Happy Birthday my precious. Three years ago today...your tummy mommy gave birth to perfect, beautiful, precious little you. Whatever circumstances led her to leave you a few days later, we are not sure...but He works all things together for good. You will not stay an orphan. You are so loved. So loved.
A few nights ago, I sat and watched that video of you again. It's never gotten easier. I had my hand over my mouth the entire time. And when you cried on the rocking horse...I cried with you. I refused to look away from the screen. When you laid in your crib sucking your empty Haberman bottle and rubbed your hair...my hand instantly reached out to rub your hair for you. My heart breaks for you my precious.

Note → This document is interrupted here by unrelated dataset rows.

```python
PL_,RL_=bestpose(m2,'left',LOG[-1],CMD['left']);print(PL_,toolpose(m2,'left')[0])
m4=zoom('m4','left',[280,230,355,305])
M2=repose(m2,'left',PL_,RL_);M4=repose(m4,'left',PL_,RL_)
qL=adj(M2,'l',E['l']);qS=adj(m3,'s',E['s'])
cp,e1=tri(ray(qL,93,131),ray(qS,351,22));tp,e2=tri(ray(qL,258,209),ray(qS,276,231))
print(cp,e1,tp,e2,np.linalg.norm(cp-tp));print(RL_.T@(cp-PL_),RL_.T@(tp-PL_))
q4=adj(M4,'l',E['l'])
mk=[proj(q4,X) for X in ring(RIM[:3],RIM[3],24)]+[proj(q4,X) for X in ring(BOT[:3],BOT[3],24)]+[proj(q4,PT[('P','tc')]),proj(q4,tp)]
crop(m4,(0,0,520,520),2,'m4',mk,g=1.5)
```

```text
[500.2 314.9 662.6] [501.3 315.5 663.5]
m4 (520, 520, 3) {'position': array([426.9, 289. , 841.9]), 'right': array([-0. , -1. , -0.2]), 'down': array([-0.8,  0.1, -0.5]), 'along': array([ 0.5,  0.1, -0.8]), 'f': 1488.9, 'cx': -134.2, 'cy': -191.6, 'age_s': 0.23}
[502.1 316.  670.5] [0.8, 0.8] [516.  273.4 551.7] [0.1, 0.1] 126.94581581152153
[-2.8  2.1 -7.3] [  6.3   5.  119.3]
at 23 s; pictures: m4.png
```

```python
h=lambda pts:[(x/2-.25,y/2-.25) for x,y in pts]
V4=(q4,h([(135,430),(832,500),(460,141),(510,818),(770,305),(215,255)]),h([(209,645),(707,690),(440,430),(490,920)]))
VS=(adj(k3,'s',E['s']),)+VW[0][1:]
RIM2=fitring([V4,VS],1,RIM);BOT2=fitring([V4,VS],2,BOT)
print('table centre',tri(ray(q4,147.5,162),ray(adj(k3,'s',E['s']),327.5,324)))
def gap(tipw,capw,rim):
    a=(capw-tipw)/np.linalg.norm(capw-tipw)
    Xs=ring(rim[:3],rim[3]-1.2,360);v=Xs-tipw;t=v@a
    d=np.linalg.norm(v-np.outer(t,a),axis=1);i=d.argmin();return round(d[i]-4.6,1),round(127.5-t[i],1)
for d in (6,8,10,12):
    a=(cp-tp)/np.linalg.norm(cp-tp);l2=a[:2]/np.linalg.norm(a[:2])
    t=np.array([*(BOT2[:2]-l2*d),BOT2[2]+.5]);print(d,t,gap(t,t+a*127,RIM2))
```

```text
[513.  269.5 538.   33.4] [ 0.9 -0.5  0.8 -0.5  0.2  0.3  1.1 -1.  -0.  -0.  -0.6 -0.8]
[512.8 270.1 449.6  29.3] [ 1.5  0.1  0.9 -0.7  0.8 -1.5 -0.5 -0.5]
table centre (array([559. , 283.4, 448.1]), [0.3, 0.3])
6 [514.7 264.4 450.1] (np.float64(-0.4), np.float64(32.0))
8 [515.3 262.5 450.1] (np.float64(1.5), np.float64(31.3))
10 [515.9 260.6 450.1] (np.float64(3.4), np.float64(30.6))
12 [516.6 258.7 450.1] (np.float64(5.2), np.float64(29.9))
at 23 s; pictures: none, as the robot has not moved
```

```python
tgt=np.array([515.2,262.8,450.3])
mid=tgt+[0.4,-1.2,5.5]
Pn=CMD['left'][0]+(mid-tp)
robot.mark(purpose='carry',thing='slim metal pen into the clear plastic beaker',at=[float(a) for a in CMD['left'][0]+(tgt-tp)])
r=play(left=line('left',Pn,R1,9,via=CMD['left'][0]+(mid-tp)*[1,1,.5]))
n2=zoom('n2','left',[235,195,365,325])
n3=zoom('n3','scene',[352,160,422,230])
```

I cannot wait to look into your eyes and let you see love, hope, security and total peace. All the fear inside of you...will someday go. Love will replace the fear. Perfect Love. He can erase every hurt you've ever felt. He can make your wounded spirit...whole.
Tonight...I wish I was there celebrating you. I wish I was holding your fragile little body in my arms as we sang and danced for your birthday. Today is about you. Me...on the other side of the world...thanking God in Heaven...for you. He makes such beautiful things out of dust. Such beautiful things out of us.
Taizi. You are our crown prince. Your name means so much and says so much about who you really are. Not who your little heart things you are. Not who your wounded spirit fears you are. Not who the masses around you...assume you are. Who you really are. You are created by a God who has known every day. Every moment. Never has a tear fallen without your Father in Heaven...counting them. Zion said today that it's pretty amazing that God knows how many hairs we have on our heads. Then he paused and said "that's really amazing because that means He knows everything about us doesn't it?"
I dream...really truly dream...of holding your little body close to mine. I'm praying for your heart. That God will prepare your heart for the abundance of love it's about to receive.
Happy birthday my precious. This is your last birthday without a forever mommy and daddy to whisper in your ear just how perfect and special you are. We are counting down the days to you.
(we were mistaken...his birthday was June 26. We had a mixup with Zihao's bday so that created the confusion). We sent a birthday cake and package from Red Thread China and are told to expect pictures and we can't wait.